Where the Quality System Fits Under the QMSR
The test methods (ISO 11607, F1980, F88, D4169) are the technical backbone. The quality-system expectations sit above them, and as of February 2, 2026 that framework is the QMSR.
Under the QMSR, 21 CFR Part 820 incorporates ISO 13485:2016 by reference (21 CFR Part 820, QMSR, effective 2026-02-02). For packaging, two clauses do most of the work: process validation requirements applicable to your packaging processes are addressed by ISO 13485:2016 Clause 7.5.6, and packaging and labeling controls by ISO 13485:2016 Clause 7.5.11 alongside the retained 21 CFR 820.45 (21 CFR Part 820, QMSR; ISO 13485:2016 Clauses 7.5.6 and 7.5.11). Design evidence for the packaging system flows through design controls under ISO 13485:2016 Clause 7.3.
The practical takeaway: when you cite the framework your packaging process validation lives under, cite ISO 13485:2016 Clause 7.5.6, not the old QSR process-validation prose.
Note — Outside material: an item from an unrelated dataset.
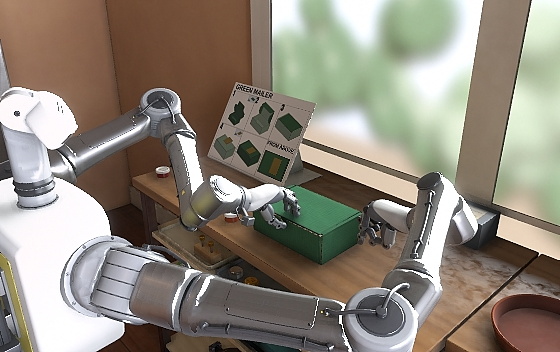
The transition from the prior Quality System Regulation to the QMSR moved the QMS expectations into ISO 13485 by reference, and citing removed CFR language reads as out-of-date to anyone qualified to review your file.
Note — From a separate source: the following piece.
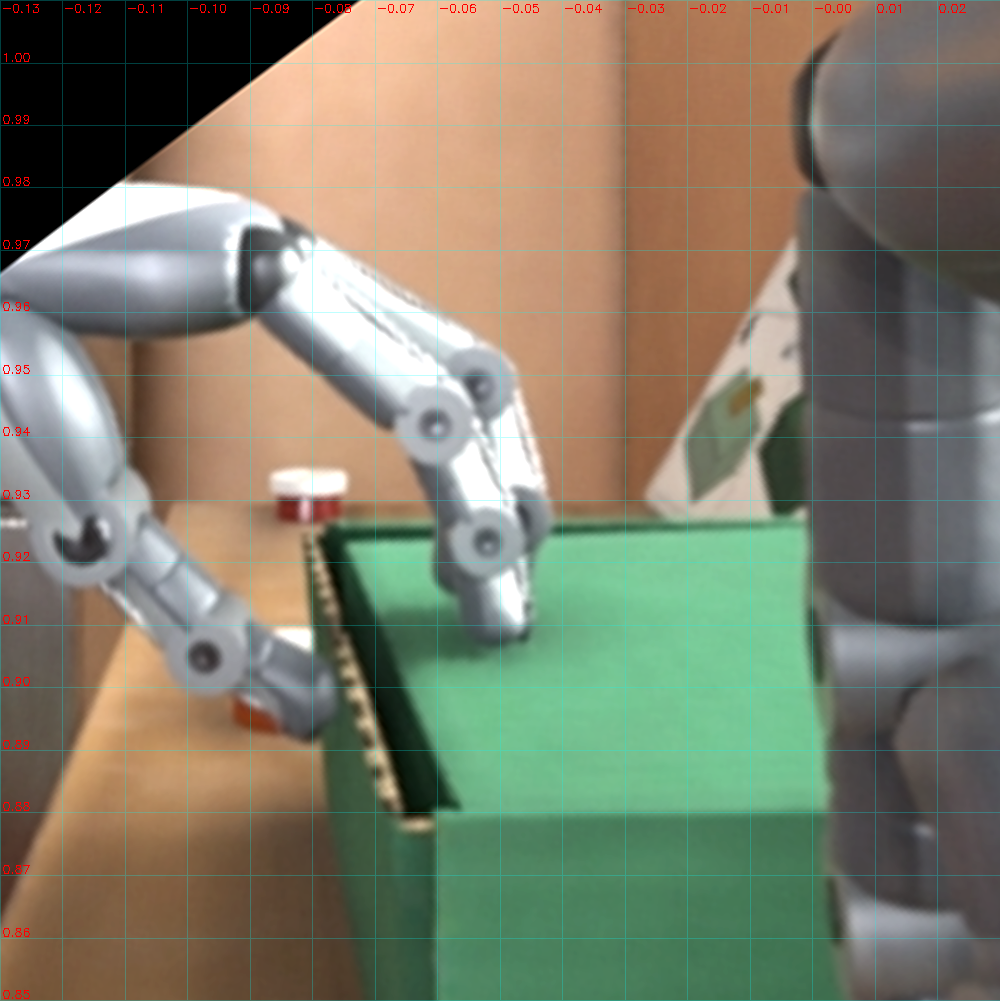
Documentation Is Where Good Testing Goes to Die
The most frustrating failure mode is the one where the testing was sound, the results support the claims, and the submission still draws questions — because the documentation doesn't connect the dots.
The recurring gaps: missing rationale for acceptance criteria, thin justification for sample sizes, weak traceability between protocol, test reports, and the design record, and incomplete handling of deviations. Any one might generate a single clarifying question. Together, they create the impression that the program wasn't rigorous, even when the data is solid.
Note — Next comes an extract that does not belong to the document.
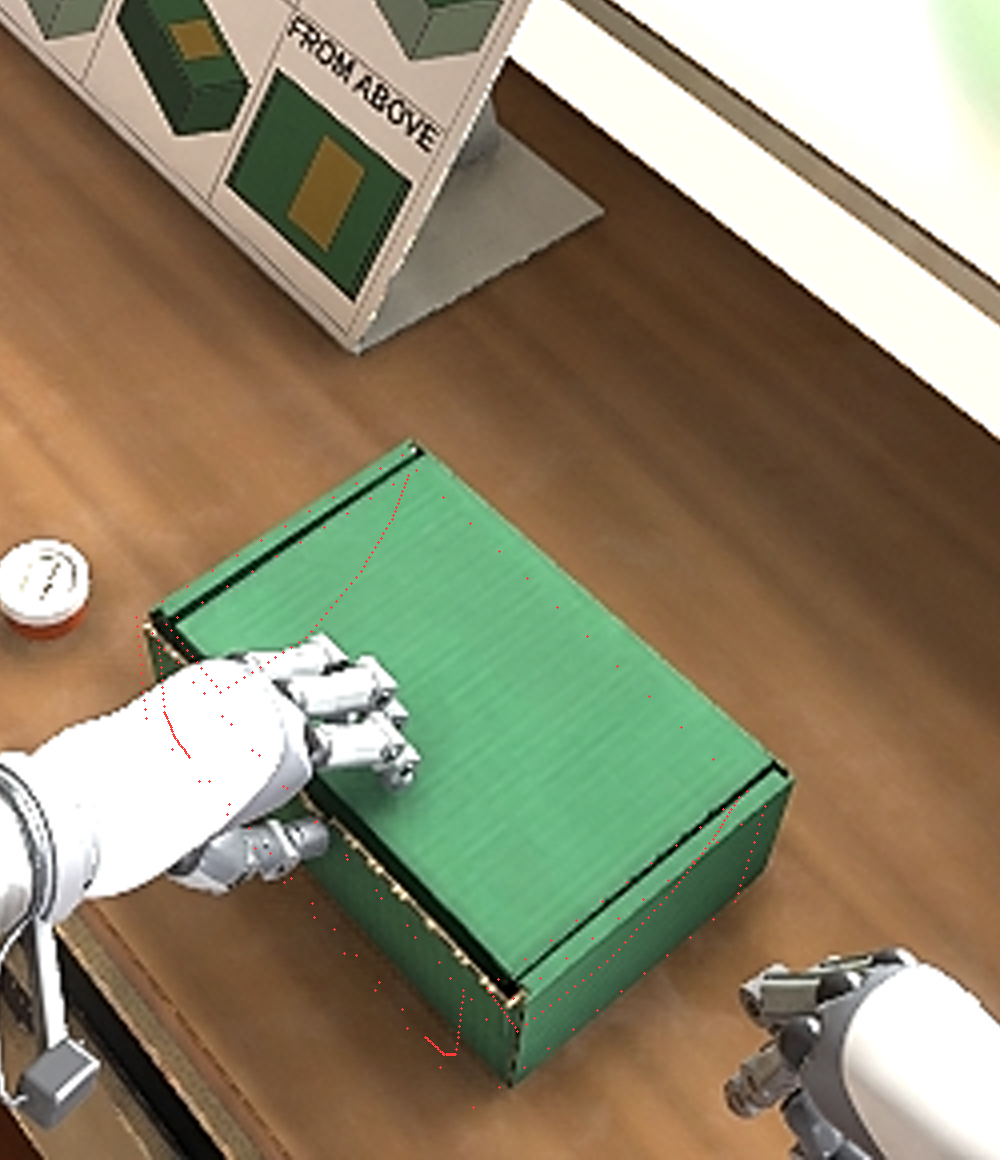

The discipline is simple and frequently skipped: write protocols as if the reviewer has no context. Justify every acceptance criterion. Document every deviation and how it was dispositioned. Make the traceability from design input to validation output explicit. If a reviewer can follow your logic without picking up the phone, you've done it right.
Bringing It Together
ISO 11607 isn't a hard standard to satisfy. Part 1 establishes that your design is suitable; Part 2 proves your process makes it repeatably. Accelerated aging gets you to market, real-time aging keeps you there, seal testing proves the barrier holds, and distribution simulation proves it survives the trip — all on the same samples, in the right sequence, documented so a reviewer can follow the argument end to end.
The teams that stumble are almost always the ones that run these pieces in isolation or start them too late in development. The path is well-lit. The standards haven't changed dramatically. The cost of getting the fundamentals wrong — and the scrutiny on packaging documentation under the QMSR — only goes up from here.